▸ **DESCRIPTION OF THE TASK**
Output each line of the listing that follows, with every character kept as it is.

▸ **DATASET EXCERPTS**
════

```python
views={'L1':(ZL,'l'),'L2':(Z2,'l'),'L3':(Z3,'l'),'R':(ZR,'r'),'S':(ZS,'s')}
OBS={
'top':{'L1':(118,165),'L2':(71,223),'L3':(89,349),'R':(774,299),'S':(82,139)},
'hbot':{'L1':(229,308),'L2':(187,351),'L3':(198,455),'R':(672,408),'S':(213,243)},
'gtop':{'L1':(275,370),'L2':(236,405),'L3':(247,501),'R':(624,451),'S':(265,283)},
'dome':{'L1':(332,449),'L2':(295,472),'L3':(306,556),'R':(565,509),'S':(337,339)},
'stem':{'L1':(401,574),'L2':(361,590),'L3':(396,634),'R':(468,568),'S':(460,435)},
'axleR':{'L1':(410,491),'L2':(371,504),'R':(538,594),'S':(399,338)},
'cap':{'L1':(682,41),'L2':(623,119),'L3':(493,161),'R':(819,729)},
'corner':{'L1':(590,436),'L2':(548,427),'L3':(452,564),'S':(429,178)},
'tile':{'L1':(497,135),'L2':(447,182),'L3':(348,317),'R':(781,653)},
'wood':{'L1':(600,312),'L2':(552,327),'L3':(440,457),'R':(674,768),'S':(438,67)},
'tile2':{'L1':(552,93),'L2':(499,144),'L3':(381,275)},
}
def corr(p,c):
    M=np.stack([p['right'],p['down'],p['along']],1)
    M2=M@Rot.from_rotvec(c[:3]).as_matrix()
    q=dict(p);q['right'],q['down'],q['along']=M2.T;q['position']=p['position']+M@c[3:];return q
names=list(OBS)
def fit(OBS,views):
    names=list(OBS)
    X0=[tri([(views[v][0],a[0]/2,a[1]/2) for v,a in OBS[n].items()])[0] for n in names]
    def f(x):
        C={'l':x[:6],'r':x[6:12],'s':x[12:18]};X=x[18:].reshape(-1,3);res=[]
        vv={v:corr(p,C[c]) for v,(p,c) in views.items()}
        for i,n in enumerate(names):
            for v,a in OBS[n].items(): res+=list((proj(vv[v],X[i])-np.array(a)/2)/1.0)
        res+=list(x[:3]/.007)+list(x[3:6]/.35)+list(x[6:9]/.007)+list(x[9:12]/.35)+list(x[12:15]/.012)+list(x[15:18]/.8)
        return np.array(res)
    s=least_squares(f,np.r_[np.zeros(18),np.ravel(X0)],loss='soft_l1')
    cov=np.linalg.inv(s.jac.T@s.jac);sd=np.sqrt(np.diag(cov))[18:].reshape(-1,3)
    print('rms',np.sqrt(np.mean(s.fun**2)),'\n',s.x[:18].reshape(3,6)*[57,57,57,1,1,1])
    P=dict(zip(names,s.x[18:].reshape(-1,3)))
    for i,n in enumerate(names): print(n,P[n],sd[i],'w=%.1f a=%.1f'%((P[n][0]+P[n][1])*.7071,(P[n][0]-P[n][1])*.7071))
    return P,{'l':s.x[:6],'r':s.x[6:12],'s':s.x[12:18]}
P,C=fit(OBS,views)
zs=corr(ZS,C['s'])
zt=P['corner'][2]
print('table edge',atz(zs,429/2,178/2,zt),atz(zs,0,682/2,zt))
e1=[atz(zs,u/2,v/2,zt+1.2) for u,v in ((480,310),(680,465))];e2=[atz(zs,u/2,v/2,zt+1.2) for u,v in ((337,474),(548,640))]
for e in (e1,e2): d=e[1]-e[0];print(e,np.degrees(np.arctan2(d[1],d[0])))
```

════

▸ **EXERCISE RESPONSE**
```python
views={'L1':(ZL,'l'),'L2':(Z2,'l'),'L3':(Z3,'l'),'R':(ZR,'r'),'S':(ZS,'s')}
OBS={
'top':{'L1':(118,165),'L2':(71,223),'L3':(89,349),'R':(774,299),'S':(82,139)},
'hbot':{'L1':(229,308),'L2':(187,351),'L3':(198,455),'R':(672,408),'S':(213,243)},
'gtop':{'L1':(275,370),'L2':(236,405),'L3':(247,501),'R':(624,451),'S':(265,283)},
'dome':{'L1':(332,449),'L2':(295,472),'L3':(306,556),'R':(565,509),'S':(337,339)},
'stem':{'L1':(401,574),'L2':(361,590),'L3':(396,634),'R':(468,568),'S':(460,435)},
'axleR':{'L1':(410,491),'L2':(371,504),'R':(538,594),'S':(399,338)},
'cap':{'L1':(682,41),'L2':(623,119),'L3':(493,161),'R':(819,729)},
'corner':{'L1':(590,436),'L2':(548,427),'L3':(452,564),'S':(429,178)},
'tile':{'L1':(497,135),'L2':(447,182),'L3':(348,317),'R':(781,653)},
'wood':{'L1':(600,312),'L2':(552,327),'L3':(440,457),'R':(674,768),'S':(438,67)},
'tile2':{'L1':(552,93),'L2':(499,144),'L3':(381,275)},
}
def corr(p,c):
    M=np.stack([p['right'],p['down'],p['along']],1)
    M2=M@Rot.from_rotvec(c[:3]).as_matrix()
    q=dict(p);q['right'],q['down'],q['along']=M2.T;q['position']=p['position']+M@c[3:];return q
names=list(OBS)
def fit(OBS,views):
    names=list(OBS)
    X0=[tri([(views[v][0],a[0]/2,a[1]/2) for v,a in OBS[n].items()])[0] for n in names]
    def f(x):
        C={'l':x[:6],'r':x[6:12],'s':x[12:18]};X=x[18:].reshape(-1,3);res=[]
        vv={v:corr(p,C[c]) for v,(p,c) in views.items()}
        for i,n in enumerate(names):
            for v,a in OBS[n].items(): res+=list((proj(vv[v],X[i])-np.array(a)/2)/1.0)
        res+=list(x[:3]/.007)+list(x[3:6]/.35)+list(x[6:9]/.007)+list(x[9:12]/.35)+list(x[12:15]/.012)+list(x[15:18]/.8)
        return np.array(res)
    s=least_squares(f,np.r_[np.zeros(18),np.ravel(X0)],loss='soft_l1')
    cov=np.linalg.inv(s.jac.T@s.jac);sd=np.sqrt(np.diag(cov))[18:].reshape(-1,3)
    print('rms',np.sqrt(np.mean(s.fun**2)),'\n',s.x[:18].reshape(3,6)*[57,57,57,1,1,1])
    P=dict(zip(names,s.x[18:].reshape(-1,3)))
    for i,n in enumerate(names): print(n,P[n],sd[i],'w=%.1f a=%.1f'%((P[n][0]+P[n][1])*.7071,(P[n][0]-P[n][1])*.7071))
    return P,{'l':s.x[:6],'r':s.x[6:12],'s':s.x[12:18]}
P,C=fit(OBS,views)
zs=corr(ZS,C['s'])
zt=P['corner'][2]
print('table edge',atz(zs,429/2,178/2,zt),atz(zs,0,682/2,zt))
e1=[atz(zs,u/2,v/2,zt+1.2) for u,v in ((480,310),(680,465))];e2=[atz(zs,u/2,v/2,zt+1.2) for u,v in ((337,474),(548,640))]
for e in (e1,e2): d=e[1]-e[0];print(e,np.degrees(np.arctan2(d[1],d[0])))
```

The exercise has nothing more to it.